Let's see. There's pre-school starting at 3 for some kids, then kindergarten at 5 (or six depending on the birthday). Some people don't bother with kindergarten, some states require, some have half day, some full, some do half the year half...

... grade school is kindergarten through fifth grade which would be... um... ages 5-10 or 6-11. Of course, some schools have sixth grade tacked on to grade school and do sixth and seventh as junior high.

Then there's middle school (or as we in the states know it - the Fruitful Years of Topics To Discuss With Your Therapist) which is sixth through eighth grades or ages 11-13 or so (see exception above) and THEN we have high school which is 9th-12th (otherwise known as freshman, sophomore, junior and senior years) which is usually 14-18 but can be 13-17.

Phew

After which is university which if you go to our local state place generally gets a bachelor's degree done in a dizzying six years (average).

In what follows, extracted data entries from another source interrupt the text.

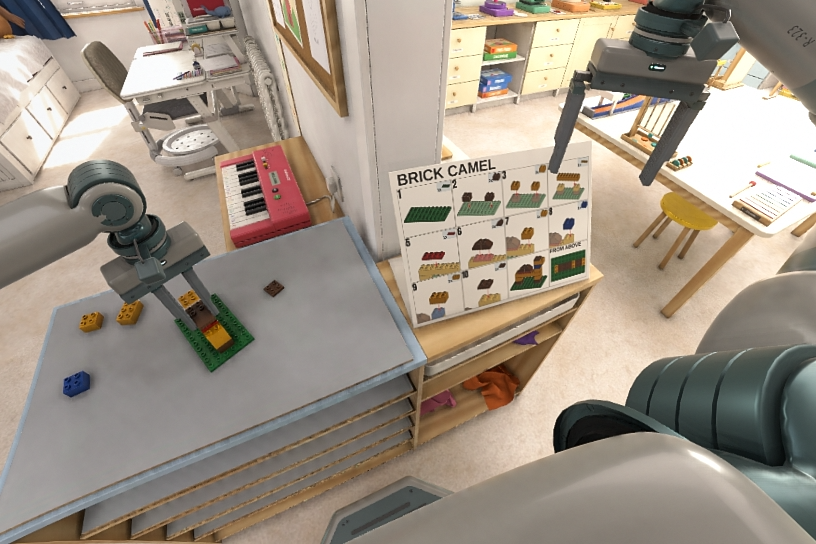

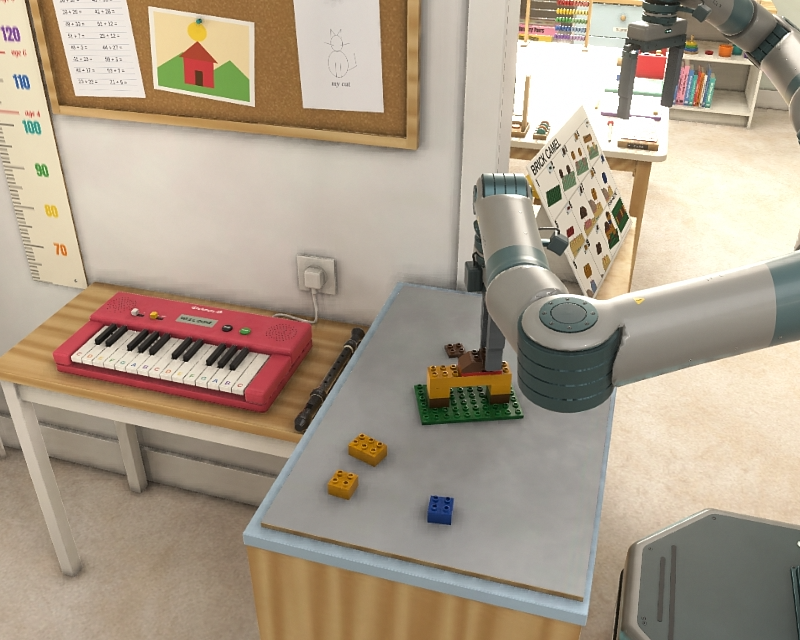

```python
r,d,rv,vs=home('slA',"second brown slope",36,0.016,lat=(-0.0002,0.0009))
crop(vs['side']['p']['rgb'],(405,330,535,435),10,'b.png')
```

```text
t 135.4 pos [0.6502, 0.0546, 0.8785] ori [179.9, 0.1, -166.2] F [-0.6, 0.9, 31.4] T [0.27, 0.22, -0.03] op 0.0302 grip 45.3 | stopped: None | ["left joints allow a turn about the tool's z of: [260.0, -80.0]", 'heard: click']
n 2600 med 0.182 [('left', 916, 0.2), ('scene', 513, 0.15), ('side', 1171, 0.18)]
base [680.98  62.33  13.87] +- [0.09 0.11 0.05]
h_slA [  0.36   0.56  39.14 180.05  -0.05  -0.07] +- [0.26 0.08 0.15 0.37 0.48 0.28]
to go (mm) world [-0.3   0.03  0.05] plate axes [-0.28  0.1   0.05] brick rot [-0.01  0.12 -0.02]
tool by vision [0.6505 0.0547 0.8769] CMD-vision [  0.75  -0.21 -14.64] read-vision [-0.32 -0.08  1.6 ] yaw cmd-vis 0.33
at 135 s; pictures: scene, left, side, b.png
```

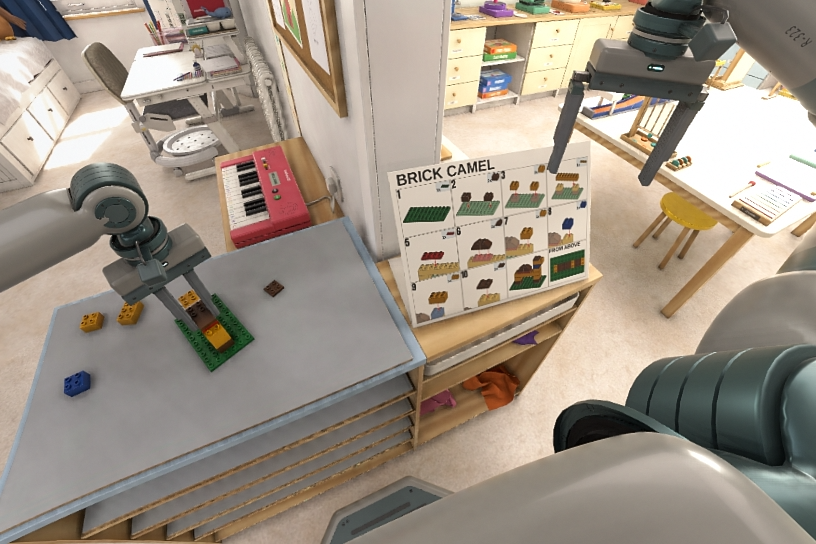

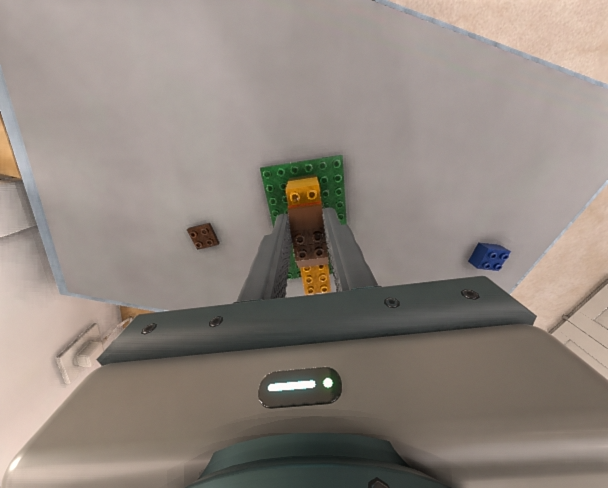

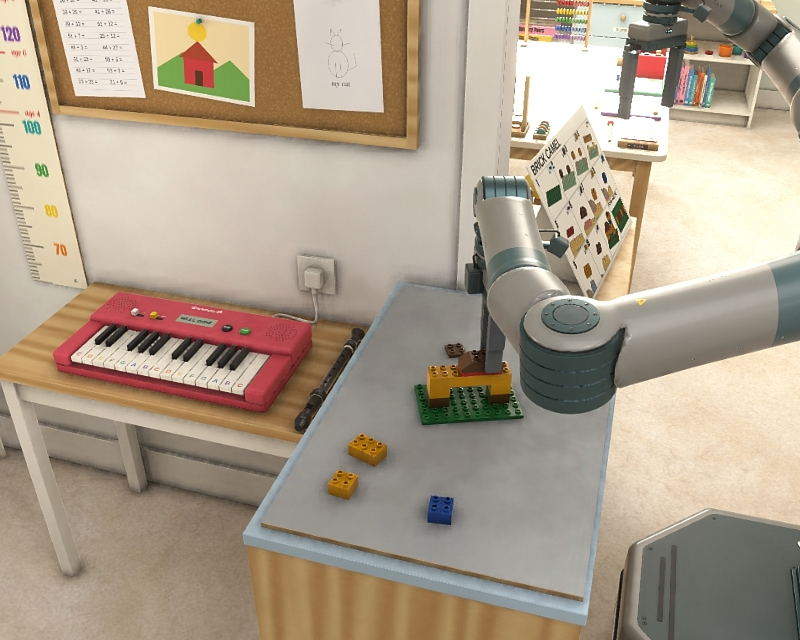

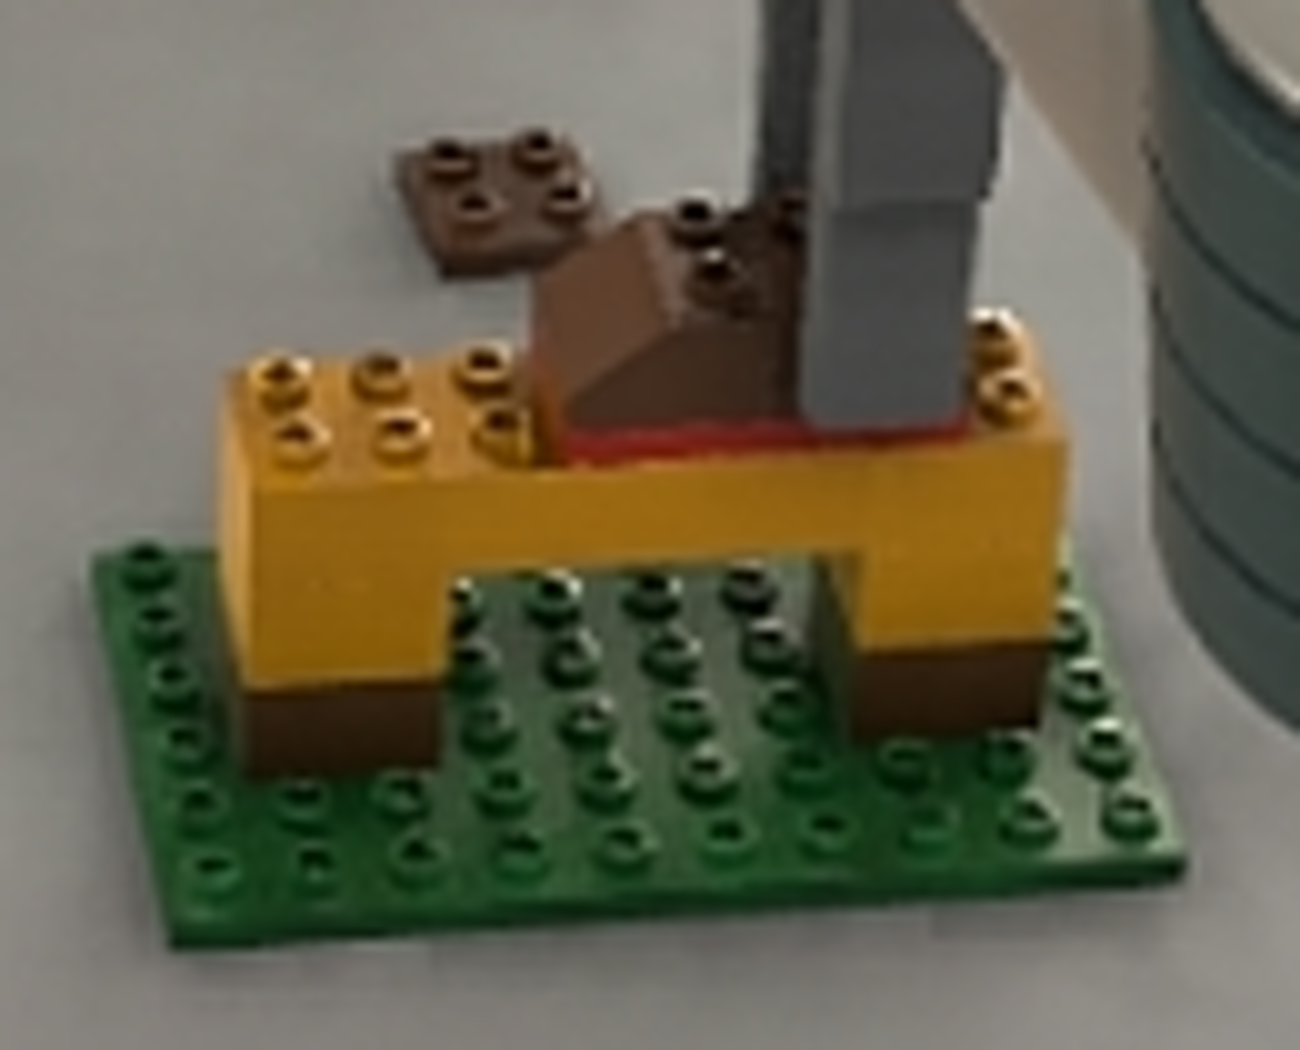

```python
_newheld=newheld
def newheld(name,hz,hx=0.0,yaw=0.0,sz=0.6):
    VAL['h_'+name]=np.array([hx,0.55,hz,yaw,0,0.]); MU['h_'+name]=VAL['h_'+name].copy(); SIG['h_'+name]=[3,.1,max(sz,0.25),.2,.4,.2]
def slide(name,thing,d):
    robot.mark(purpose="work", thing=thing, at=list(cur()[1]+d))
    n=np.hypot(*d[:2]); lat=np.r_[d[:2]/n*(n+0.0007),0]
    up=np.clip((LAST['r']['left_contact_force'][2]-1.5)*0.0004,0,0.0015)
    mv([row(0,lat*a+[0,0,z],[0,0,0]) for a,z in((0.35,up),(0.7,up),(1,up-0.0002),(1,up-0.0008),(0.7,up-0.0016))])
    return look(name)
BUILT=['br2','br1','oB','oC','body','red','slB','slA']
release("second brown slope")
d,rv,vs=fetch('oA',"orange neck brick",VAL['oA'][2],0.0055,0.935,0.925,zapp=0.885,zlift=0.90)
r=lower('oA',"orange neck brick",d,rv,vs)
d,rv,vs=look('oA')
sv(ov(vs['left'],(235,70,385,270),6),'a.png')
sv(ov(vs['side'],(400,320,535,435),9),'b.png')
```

Although some people seem to think four is about right - weirdos. Granted, our average student age is something like 27 what with all the returning students we have (the, wait! You mean my mother was right when she said I'd be stuck in a dead-end job for the rest of my life if I dropped out of school to pursue my dream of being a fashion-photographer/anime artist?? group).

See? It's so simple.

Oh, and the jelly bean post is here:
http://missinginiraq.blogspot.com/2008/03/love-hurts.html

Megan said...

Oops - errata:

"some schools have sixth grade tacked on to grade school and do sixth and seventh as junior high."

Should read, "... and do seventh and eighth as junior high."

Carry on.

Anonymous said...

wow....

that is a lot of schools?! thats crazy to move so many times...how very odd compared to our system..

oh and thanks for the link..i giggled and read it aloud to the boy, who unfortunately paid waaaay too much attention and spent the rest of the evening throwing things at me, with the response "but you thought it was funny!" when i became a tad irritated!